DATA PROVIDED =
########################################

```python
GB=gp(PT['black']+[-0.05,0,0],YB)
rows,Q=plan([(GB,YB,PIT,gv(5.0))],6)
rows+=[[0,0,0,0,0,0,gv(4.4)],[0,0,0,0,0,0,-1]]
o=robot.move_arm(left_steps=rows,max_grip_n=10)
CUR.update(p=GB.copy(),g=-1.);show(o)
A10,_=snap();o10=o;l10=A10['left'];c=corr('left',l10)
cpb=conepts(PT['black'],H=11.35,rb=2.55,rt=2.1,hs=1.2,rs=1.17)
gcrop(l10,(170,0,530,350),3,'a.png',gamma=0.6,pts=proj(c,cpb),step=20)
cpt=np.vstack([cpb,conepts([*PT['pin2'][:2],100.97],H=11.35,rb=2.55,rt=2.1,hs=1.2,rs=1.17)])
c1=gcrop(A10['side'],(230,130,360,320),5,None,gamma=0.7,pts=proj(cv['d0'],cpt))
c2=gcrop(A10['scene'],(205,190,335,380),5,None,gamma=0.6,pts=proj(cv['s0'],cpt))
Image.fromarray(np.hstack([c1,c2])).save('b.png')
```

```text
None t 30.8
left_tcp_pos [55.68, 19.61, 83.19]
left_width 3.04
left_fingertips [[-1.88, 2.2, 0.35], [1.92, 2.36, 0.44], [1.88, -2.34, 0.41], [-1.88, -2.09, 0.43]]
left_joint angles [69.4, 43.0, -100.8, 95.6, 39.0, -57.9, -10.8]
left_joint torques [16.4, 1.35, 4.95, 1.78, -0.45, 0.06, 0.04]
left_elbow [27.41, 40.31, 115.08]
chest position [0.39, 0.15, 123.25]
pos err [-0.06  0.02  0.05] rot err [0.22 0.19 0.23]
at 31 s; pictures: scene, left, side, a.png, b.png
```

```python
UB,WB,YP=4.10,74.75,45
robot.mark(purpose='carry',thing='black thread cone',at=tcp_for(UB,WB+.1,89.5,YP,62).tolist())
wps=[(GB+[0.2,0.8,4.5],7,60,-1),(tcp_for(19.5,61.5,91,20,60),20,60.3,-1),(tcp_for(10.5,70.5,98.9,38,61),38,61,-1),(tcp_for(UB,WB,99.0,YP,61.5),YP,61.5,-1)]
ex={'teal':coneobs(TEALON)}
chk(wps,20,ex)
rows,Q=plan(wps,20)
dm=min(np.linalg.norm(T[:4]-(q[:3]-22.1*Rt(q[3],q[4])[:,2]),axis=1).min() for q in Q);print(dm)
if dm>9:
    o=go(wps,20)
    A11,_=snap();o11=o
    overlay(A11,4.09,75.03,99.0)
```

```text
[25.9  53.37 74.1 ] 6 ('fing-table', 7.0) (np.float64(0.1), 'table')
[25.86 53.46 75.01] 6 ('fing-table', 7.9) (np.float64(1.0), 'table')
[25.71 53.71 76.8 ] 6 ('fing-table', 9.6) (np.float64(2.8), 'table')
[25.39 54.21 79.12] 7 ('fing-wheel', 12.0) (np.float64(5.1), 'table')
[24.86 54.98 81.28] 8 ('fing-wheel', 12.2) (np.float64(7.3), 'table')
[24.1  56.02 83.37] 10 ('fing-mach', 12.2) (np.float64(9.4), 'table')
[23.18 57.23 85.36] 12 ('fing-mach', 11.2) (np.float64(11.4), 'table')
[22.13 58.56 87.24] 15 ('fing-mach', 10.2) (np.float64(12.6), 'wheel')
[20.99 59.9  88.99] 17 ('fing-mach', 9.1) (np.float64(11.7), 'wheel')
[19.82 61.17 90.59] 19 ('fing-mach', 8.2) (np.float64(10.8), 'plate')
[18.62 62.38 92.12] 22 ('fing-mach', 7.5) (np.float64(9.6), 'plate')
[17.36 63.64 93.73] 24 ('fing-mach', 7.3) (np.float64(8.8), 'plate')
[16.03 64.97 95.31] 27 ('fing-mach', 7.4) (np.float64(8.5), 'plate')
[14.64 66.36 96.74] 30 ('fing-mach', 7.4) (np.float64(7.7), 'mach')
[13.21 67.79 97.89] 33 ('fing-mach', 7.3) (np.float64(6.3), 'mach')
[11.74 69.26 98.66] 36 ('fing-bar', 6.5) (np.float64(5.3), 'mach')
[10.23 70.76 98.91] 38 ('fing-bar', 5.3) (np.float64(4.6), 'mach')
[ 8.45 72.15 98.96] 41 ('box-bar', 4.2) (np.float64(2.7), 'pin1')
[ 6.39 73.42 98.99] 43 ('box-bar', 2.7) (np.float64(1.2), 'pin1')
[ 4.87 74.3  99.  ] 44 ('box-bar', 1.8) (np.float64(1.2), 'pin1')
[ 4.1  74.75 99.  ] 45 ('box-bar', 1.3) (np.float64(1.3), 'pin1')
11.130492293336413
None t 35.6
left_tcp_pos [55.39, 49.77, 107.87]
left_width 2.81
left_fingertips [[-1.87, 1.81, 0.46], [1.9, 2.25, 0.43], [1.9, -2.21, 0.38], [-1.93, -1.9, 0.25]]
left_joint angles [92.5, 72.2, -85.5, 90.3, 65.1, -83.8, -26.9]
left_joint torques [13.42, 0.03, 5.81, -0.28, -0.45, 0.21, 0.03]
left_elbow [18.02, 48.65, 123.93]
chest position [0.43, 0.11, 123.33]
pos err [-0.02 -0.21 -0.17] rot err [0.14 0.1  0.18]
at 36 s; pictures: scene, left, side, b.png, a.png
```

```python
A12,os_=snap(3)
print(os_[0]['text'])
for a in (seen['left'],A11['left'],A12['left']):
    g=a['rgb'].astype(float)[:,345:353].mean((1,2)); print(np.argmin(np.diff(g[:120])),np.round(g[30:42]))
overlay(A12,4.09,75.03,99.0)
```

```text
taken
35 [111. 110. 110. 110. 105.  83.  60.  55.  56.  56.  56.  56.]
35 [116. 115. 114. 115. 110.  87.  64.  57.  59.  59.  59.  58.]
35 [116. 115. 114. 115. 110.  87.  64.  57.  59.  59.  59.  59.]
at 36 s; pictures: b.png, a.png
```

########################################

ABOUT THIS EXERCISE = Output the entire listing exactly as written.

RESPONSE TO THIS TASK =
```python
GB=gp(PT['black']+[-0.05,0,0],YB)
rows,Q=plan([(GB,YB,PIT,gv(5.0))],6)
rows+=[[0,0,0,0,0,0,gv(4.4)],[0,0,0,0,0,0,-1]]
o=robot.move_arm(left_steps=rows,max_grip_n=10)
CUR.update(p=GB.copy(),g=-1.);show(o)
A10,_=snap();o10=o;l10=A10['left'];c=corr('left',l10)
cpb=conepts(PT['black'],H=11.35,rb=2.55,rt=2.1,hs=1.2,rs=1.17)
gcrop(l10,(170,0,530,350),3,'a.png',gamma=0.6,pts=proj(c,cpb),step=20)
cpt=np.vstack([cpb,conepts([*PT['pin2'][:2],100.97],H=11.35,rb=2.55,rt=2.1,hs=1.2,rs=1.17)])
c1=gcrop(A10['side'],(230,130,360,320),5,None,gamma=0.7,pts=proj(cv['d0'],cpt))
c2=gcrop(A10['scene'],(205,190,335,380),5,None,gamma=0.6,pts=proj(cv['s0'],cpt))
Image.fromarray(np.hstack([c1,c2])).save('b.png')
```

```text
None t 30.8
left_tcp_pos [55.68, 19.61, 83.19]
left_width 3.04
left_fingertips [[-1.88, 2.2, 0.35], [1.92, 2.36, 0.44], [1.88, -2.34, 0.41], [-1.88, -2.09, 0.43]]
left_joint angles [69.4, 43.0, -100.8, 95.6, 39.0, -57.9, -10.8]
left_joint torques [16.4, 1.35, 4.95, 1.78, -0.45, 0.06, 0.04]
left_elbow [27.41, 40.31, 115.08]
chest position [0.39, 0.15, 123.25]
pos err [-0.06  0.02  0.05] rot err [0.22 0.19 0.23]
at 31 s; pictures: scene, left, side, a.png, b.png
```

```python
UB,WB,YP=4.10,74.75,45
robot.mark(purpose='carry',thing='black thread cone',at=tcp_for(UB,WB+.1,89.5,YP,62).tolist())
wps=[(GB+[0.2,0.8,4.5],7,60,-1),(tcp_for(19.5,61.5,91,20,60),20,60.3,-1),(tcp_for(10.5,70.5,98.9,38,61),38,61,-1),(tcp_for(UB,WB,99.0,YP,61.5),YP,61.5,-1)]
ex={'teal':coneobs(TEALON)}
chk(wps,20,ex)
rows,Q=plan(wps,20)
dm=min(np.linalg.norm(T[:4]-(q[:3]-22.1*Rt(q[3],q[4])[:,2]),axis=1).min() for q in Q);print(dm)
if dm>9:
    o=go(wps,20)
    A11,_=snap();o11=o
    overlay(A11,4.09,75.03,99.0)
```

```text
[25.9  53.37 74.1 ] 6 ('fing-table', 7.0) (np.float64(0.1), 'table')
[25.86 53.46 75.01] 6 ('fing-table', 7.9) (np.float64(1.0), 'table')
[25.71 53.71 76.8 ] 6 ('fing-table', 9.6) (np.float64(2.8), 'table')
[25.39 54.21 79.12] 7 ('fing-wheel', 12.0) (np.float64(5.1), 'table')
[24.86 54.98 81.28] 8 ('fing-wheel', 12.2) (np.float64(7.3), 'table')
[24.1  56.02 83.37] 10 ('fing-mach', 12.2) (np.float64(9.4), 'table')
[23.18 57.23 85.36] 12 ('fing-mach', 11.2) (np.float64(11.4), 'table')
[22.13 58.56 87.24] 15 ('fing-mach', 10.2) (np.float64(12.6), 'wheel')
[20.99 59.9  88.99] 17 ('fing-mach', 9.1) (np.float64(11.7), 'wheel')
[19.82 61.17 90.59] 19 ('fing-mach', 8.2) (np.float64(10.8), 'plate')
[18.62 62.38 92.12] 22 ('fing-mach', 7.5) (np.float64(9.6), 'plate')
[17.36 63.64 93.73] 24 ('fing-mach', 7.3) (np.float64(8.8), 'plate')
[16.03 64.97 95.31] 27 ('fing-mach', 7.4) (np.float64(8.5), 'plate')
[14.64 66.36 96.74] 30 ('fing-mach', 7.4) (np.float64(7.7), 'mach')
[13.21 67.79 97.89] 33 ('fing-mach', 7.3) (np.float64(6.3), 'mach')
[11.74 69.26 98.66] 36 ('fing-bar', 6.5) (np.float64(5.3), 'mach')
[10.23 70.76 98.91] 38 ('fing-bar', 5.3) (np.float64(4.6), 'mach')
[ 8.45 72.15 98.96] 41 ('box-bar', 4.2) (np.float64(2.7), 'pin1')
[ 6.39 73.42 98.99] 43 ('box-bar', 2.7) (np.float64(1.2), 'pin1')
[ 4.87 74.3  99.  ] 44 ('box-bar', 1.8) (np.float64(1.2), 'pin1')
[ 4.1  74.75 99.  ] 45 ('box-bar', 1.3) (np.float64(1.3), 'pin1')
11.130492293336413
None t 35.6
left_tcp_pos [55.39, 49.77, 107.87]
left_width 2.81
left_fingertips [[-1.87, 1.81, 0.46], [1.9, 2.25, 0.43], [1.9, -2.21, 0.38], [-1.93, -1.9, 0.25]]
left_joint angles [92.5, 72.2, -85.5, 90.3, 65.1, -83.8, -26.9]
left_joint torques [13.42, 0.03, 5.81, -0.28, -0.45, 0.21, 0.03]
left_elbow [18.02, 48.65, 123.93]
chest position [0.43, 0.11, 123.33]
pos err [-0.02 -0.21 -0.17] rot err [0.14 0.1  0.18]
at 36 s; pictures: scene, left, side, b.png, a.png
```

```python
A12,os_=snap(3)
print(os_[0]['text'])
for a in (seen['left'],A11['left'],A12['left']):
    g=a['rgb'].astype(float)[:,345:353].mean((1,2)); print(np.argmin(np.diff(g[:120])),np.round(g[30:42]))
overlay(A12,4.09,75.03,99.0)
```

```text
taken
35 [111. 110. 110. 110. 105.  83.  60.  55.  56.  56.  56.  56.]
35 [116. 115. 114. 115. 110.  87.  64.  57.  59.  59.  59.  58.]
35 [116. 115. 114. 115. 110.  87.  64.  57.  59.  59.  59.  59.]
at 36 s; pictures: b.png, a.png
```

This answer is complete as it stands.